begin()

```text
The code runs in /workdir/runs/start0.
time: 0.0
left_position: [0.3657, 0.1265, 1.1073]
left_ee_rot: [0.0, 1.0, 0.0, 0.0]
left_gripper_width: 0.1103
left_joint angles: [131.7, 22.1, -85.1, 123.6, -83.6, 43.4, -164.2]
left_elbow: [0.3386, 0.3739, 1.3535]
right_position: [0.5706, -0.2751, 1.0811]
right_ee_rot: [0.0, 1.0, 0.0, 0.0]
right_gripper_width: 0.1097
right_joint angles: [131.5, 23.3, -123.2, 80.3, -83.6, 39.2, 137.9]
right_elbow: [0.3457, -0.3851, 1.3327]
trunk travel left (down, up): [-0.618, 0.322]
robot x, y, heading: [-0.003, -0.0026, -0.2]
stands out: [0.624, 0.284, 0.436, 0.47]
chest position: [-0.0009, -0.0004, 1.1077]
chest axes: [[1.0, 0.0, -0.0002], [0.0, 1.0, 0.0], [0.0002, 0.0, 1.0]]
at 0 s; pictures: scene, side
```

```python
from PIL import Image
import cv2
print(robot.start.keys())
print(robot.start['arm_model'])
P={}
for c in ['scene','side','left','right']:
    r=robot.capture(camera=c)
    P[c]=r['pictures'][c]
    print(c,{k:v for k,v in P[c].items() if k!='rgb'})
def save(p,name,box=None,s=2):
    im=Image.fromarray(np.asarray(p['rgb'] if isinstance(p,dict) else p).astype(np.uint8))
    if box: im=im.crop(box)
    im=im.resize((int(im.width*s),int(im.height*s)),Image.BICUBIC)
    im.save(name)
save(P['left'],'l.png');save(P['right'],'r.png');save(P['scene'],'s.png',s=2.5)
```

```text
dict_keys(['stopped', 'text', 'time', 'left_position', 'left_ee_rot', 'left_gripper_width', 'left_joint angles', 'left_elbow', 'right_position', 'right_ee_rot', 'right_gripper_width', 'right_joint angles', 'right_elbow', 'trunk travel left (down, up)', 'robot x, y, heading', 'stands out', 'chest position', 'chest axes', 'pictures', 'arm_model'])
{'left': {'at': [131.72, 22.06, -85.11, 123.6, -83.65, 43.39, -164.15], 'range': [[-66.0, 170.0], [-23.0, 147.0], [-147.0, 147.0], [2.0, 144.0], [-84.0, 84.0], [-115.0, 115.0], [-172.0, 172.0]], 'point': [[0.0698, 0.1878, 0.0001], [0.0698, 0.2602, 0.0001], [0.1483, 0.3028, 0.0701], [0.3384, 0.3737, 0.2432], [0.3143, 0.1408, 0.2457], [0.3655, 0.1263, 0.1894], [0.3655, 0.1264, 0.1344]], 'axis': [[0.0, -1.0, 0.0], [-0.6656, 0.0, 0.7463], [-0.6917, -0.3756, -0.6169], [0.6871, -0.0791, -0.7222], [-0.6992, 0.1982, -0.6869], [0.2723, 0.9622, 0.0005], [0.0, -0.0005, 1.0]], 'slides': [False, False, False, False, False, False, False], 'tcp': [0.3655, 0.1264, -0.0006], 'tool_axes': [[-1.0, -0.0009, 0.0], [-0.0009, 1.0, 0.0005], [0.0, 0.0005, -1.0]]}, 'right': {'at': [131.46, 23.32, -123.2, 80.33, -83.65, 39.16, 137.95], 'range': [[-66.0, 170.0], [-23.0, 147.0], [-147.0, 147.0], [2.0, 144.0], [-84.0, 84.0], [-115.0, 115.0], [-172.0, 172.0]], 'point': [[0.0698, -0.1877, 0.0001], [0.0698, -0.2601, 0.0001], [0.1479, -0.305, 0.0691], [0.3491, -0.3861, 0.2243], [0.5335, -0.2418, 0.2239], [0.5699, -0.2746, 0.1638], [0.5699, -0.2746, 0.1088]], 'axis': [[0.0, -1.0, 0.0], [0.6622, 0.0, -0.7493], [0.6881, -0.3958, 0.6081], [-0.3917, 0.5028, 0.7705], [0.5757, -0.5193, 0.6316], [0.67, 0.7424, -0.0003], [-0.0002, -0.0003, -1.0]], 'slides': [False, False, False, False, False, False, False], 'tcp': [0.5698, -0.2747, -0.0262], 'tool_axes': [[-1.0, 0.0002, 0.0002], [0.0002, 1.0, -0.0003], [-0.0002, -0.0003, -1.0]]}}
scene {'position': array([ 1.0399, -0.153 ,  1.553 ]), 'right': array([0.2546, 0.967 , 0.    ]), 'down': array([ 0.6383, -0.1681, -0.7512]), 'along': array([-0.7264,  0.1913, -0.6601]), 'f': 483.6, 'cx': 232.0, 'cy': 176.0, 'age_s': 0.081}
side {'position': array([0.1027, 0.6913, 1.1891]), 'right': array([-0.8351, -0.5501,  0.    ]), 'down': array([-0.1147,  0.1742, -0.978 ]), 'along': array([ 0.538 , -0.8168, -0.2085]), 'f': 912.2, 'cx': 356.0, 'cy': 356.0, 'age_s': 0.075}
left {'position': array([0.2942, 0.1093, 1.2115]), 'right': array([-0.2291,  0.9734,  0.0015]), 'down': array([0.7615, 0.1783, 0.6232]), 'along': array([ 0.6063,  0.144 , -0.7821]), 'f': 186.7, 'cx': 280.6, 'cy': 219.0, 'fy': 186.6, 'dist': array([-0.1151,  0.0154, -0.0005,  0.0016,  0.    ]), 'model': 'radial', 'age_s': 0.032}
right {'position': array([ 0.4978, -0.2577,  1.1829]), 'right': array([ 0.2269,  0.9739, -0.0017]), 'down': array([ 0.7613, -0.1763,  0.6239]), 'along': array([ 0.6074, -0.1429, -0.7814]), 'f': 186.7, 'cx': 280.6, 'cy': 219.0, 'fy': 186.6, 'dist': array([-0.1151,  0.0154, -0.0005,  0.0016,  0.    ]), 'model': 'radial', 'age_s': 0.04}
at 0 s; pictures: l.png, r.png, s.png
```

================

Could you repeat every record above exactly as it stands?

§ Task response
begin()

```text
The code runs in /workdir/runs/start0.
time: 0.0
left_position: [0.3657, 0.1265, 1.1073]
left_ee_rot: [0.0, 1.0, 0.0, 0.0]
left_gripper_width: 0.1103
left_joint angles: [131.7, 22.1, -85.1, 123.6, -83.6, 43.4, -164.2]
left_elbow: [0.3386, 0.3739, 1.3535]
right_position: [0.5706, -0.2751, 1.0811]
right_ee_rot: [0.0, 1.0, 0.0, 0.0]
right_gripper_width: 0.1097
right_joint angles: [131.5, 23.3, -123.2, 80.3, -83.6, 39.2, 137.9]
right_elbow: [0.3457, -0.3851, 1.3327]
trunk travel left (down, up): [-0.618, 0.322]
robot x, y, heading: [-0.003, -0.0026, -0.2]
stands out: [0.624, 0.284, 0.436, 0.47]
chest position: [-0.0009, -0.0004, 1.1077]
chest axes: [[1.0, 0.0, -0.0002], [0.0, 1.0, 0.0], [0.0002, 0.0, 1.0]]
at 0 s; pictures: scene, side
```

```python
from PIL import Image
import cv2
print(robot.start.keys())
print(robot.start['arm_model'])
P={}
for c in ['scene','side','left','right']:
    r=robot.capture(camera=c)
    P[c]=r['pictures'][c]
    print(c,{k:v for k,v in P[c].items() if k!='rgb'})
def save(p,name,box=None,s=2):
    im=Image.fromarray(np.asarray(p['rgb'] if isinstance(p,dict) else p).astype(np.uint8))
    if box: im=im.crop(box)
    im=im.resize((int(im.width*s),int(im.height*s)),Image.BICUBIC)
    im.save(name)
save(P['left'],'l.png');save(P['right'],'r.png');save(P['scene'],'s.png',s=2.5)
```

```text
dict_keys(['stopped', 'text', 'time', 'left_position', 'left_ee_rot', 'left_gripper_width', 'left_joint angles', 'left_elbow', 'right_position', 'right_ee_rot', 'right_gripper_width', 'right_joint angles', 'right_elbow', 'trunk travel left (down, up)', 'robot x, y, heading', 'stands out', 'chest position', 'chest axes', 'pictures', 'arm_model'])
{'left': {'at': [131.72, 22.06, -85.11, 123.6, -83.65, 43.39, -164.15], 'range': [[-66.0, 170.0], [-23.0, 147.0], [-147.0, 147.0], [2.0, 144.0], [-84.0, 84.0], [-115.0, 115.0], [-172.0, 172.0]], 'point': [[0.0698, 0.1878, 0.0001], [0.0698, 0.2602, 0.0001], [0.1483, 0.3028, 0.0701], [0.3384, 0.3737, 0.2432], [0.3143, 0.1408, 0.2457], [0.3655, 0.1263, 0.1894], [0.3655, 0.1264, 0.1344]], 'axis': [[0.0, -1.0, 0.0], [-0.6656, 0.0, 0.7463], [-0.6917, -0.3756, -0.6169], [0.6871, -0.0791, -0.7222], [-0.6992, 0.1982, -0.6869], [0.2723, 0.9622, 0.0005], [0.0, -0.0005, 1.0]], 'slides': [False, False, False, False, False, False, False], 'tcp': [0.3655, 0.1264, -0.0006], 'tool_axes': [[-1.0, -0.0009, 0.0], [-0.0009, 1.0, 0.0005], [0.0, 0.0005, -1.0]]}, 'right': {'at': [131.46, 23.32, -123.2, 80.33, -83.65, 39.16, 137.95], 'range': [[-66.0, 170.0], [-23.0, 147.0], [-147.0, 147.0], [2.0, 144.0], [-84.0, 84.0], [-115.0, 115.0], [-172.0, 172.0]], 'point': [[0.0698, -0.1877, 0.0001], [0.0698, -0.2601, 0.0001], [0.1479, -0.305, 0.0691], [0.3491, -0.3861, 0.2243], [0.5335, -0.2418, 0.2239], [0.5699, -0.2746, 0.1638], [0.5699, -0.2746, 0.1088]], 'axis': [[0.0, -1.0, 0.0], [0.6622, 0.0, -0.7493], [0.6881, -0.3958, 0.6081], [-0.3917, 0.5028, 0.7705], [0.5757, -0.5193, 0.6316], [0.67, 0.7424, -0.0003], [-0.0002, -0.0003, -1.0]], 'slides': [False, False, False, False, False, False, False], 'tcp': [0.5698, -0.2747, -0.0262], 'tool_axes': [[-1.0, 0.0002, 0.0002], [0.0002, 1.0, -0.0003], [-0.0002, -0.0003, -1.0]]}}
scene {'position': array([ 1.0399, -0.153 ,  1.553 ]), 'right': array([0.2546, 0.967 , 0.    ]), 'down': array([ 0.6383, -0.1681, -0.7512]), 'along': array([-0.7264,  0.1913, -0.6601]), 'f': 483.6, 'cx': 232.0, 'cy': 176.0, 'age_s': 0.081}
side {'position': array([0.1027, 0.6913, 1.1891]), 'right': array([-0.8351, -0.5501,  0.    ]), 'down': array([-0.1147,  0.1742, -0.978 ]), 'along': array([ 0.538 , -0.8168, -0.2085]), 'f': 912.2, 'cx': 356.0, 'cy': 356.0, 'age_s': 0.075}
left {'position': array([0.2942, 0.1093, 1.2115]), 'right': array([-0.2291,  0.9734,  0.0015]), 'down': array([0.7615, 0.1783, 0.6232]), 'along': array([ 0.6063,  0.144 , -0.7821]), 'f': 186.7, 'cx': 280.6, 'cy': 219.0, 'fy': 186.6, 'dist': array([-0.1151,  0.0154, -0.0005,  0.0016,  0.    ]), 'model': 'radial', 'age_s': 0.032}
right {'position': array([ 0.4978, -0.2577,  1.1829]), 'right': array([ 0.2269,  0.9739, -0.0017]), 'down': array([ 0.7613, -0.1763,  0.6239]), 'along': array([ 0.6074, -0.1429, -0.7814]), 'f': 186.7, 'cx': 280.6, 'cy': 219.0, 'fy': 186.6, 'dist': array([-0.1151,  0.0154, -0.0005,  0.0016,  0.    ]), 'model': 'radial', 'age_s': 0.04}
at 0 s; pictures: l.png, r.png, s.png
```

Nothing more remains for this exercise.